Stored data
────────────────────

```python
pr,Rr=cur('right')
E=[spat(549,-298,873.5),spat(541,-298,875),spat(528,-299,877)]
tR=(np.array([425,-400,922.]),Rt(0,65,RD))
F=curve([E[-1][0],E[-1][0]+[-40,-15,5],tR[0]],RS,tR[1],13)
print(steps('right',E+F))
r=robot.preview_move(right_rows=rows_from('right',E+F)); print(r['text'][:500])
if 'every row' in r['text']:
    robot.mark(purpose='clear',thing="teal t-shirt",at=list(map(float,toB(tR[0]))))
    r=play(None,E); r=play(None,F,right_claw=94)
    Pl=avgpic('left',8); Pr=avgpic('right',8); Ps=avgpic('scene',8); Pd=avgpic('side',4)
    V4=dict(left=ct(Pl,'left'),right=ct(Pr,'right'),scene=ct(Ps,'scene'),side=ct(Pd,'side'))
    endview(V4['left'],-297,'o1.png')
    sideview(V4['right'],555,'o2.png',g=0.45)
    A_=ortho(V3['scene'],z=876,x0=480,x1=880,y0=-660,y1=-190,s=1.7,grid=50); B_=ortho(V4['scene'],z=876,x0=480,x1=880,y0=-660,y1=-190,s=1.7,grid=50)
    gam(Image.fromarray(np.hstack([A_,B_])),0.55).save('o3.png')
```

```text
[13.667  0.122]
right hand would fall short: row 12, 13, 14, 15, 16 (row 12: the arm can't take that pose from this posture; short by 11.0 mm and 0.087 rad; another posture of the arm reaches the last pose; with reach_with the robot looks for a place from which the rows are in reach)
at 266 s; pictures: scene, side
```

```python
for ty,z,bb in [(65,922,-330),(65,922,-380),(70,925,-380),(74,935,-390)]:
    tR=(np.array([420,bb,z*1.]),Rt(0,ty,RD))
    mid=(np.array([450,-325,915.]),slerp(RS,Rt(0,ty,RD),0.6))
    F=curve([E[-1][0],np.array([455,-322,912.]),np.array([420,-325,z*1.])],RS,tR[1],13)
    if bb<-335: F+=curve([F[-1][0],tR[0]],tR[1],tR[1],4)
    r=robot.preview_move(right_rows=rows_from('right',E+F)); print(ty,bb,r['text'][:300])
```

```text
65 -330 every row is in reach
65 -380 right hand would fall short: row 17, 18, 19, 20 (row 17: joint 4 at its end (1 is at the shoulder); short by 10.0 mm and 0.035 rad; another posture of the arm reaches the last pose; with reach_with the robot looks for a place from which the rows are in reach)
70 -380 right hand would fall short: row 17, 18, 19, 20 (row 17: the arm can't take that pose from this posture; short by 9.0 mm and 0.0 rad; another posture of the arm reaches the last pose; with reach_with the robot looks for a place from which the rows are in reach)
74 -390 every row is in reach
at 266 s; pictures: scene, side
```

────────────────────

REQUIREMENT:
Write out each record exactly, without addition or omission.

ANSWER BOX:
```python
pr,Rr=cur('right')
E=[spat(549,-298,873.5),spat(541,-298,875),spat(528,-299,877)]
tR=(np.array([425,-400,922.]),Rt(0,65,RD))
F=curve([E[-1][0],E[-1][0]+[-40,-15,5],tR[0]],RS,tR[1],13)
print(steps('right',E+F))
r=robot.preview_move(right_rows=rows_from('right',E+F)); print(r['text'][:500])
if 'every row' in r['text']:
    robot.mark(purpose='clear',thing="teal t-shirt",at=list(map(float,toB(tR[0]))))
    r=play(None,E); r=play(None,F,right_claw=94)
    Pl=avgpic('left',8); Pr=avgpic('right',8); Ps=avgpic('scene',8); Pd=avgpic('side',4)
    V4=dict(left=ct(Pl,'left'),right=ct(Pr,'right'),scene=ct(Ps,'scene'),side=ct(Pd,'side'))
    endview(V4['left'],-297,'o1.png')
    sideview(V4['right'],555,'o2.png',g=0.45)
    A_=ortho(V3['scene'],z=876,x0=480,x1=880,y0=-660,y1=-190,s=1.7,grid=50); B_=ortho(V4['scene'],z=876,x0=480,x1=880,y0=-660,y1=-190,s=1.7,grid=50)
    gam(Image.fromarray(np.hstack([A_,B_])),0.55).save('o3.png')
```

```text
[13.667  0.122]
right hand would fall short: row 12, 13, 14, 15, 16 (row 12: the arm can't take that pose from this posture; short by 11.0 mm and 0.087 rad; another posture of the arm reaches the last pose; with reach_with the robot looks for a place from which the rows are in reach)
at 266 s; pictures: scene, side
```

```python
for ty,z,bb in [(65,922,-330),(65,922,-380),(70,925,-380),(74,935,-390)]:
    tR=(np.array([420,bb,z*1.]),Rt(0,ty,RD))
    mid=(np.array([450,-325,915.]),slerp(RS,Rt(0,ty,RD),0.6))
    F=curve([E[-1][0],np.array([455,-322,912.]),np.array([420,-325,z*1.])],RS,tR[1],13)
    if bb<-335: F+=curve([F[-1][0],tR[0]],tR[1],tR[1],4)
    r=robot.preview_move(right_rows=rows_from('right',E+F)); print(ty,bb,r['text'][:300])
```

```text
65 -330 every row is in reach
65 -380 right hand would fall short: row 17, 18, 19, 20 (row 17: joint 4 at its end (1 is at the shoulder); short by 10.0 mm and 0.035 rad; another posture of the arm reaches the last pose; with reach_with the robot looks for a place from which the rows are in reach)
70 -380 right hand would fall short: row 17, 18, 19, 20 (row 17: the arm can't take that pose from this posture; short by 9.0 mm and 0.0 rad; another posture of the arm reaches the last pose; with reach_with the robot looks for a place from which the rows are in reach)
74 -390 every row is in reach
at 266 s; pictures: scene, side
```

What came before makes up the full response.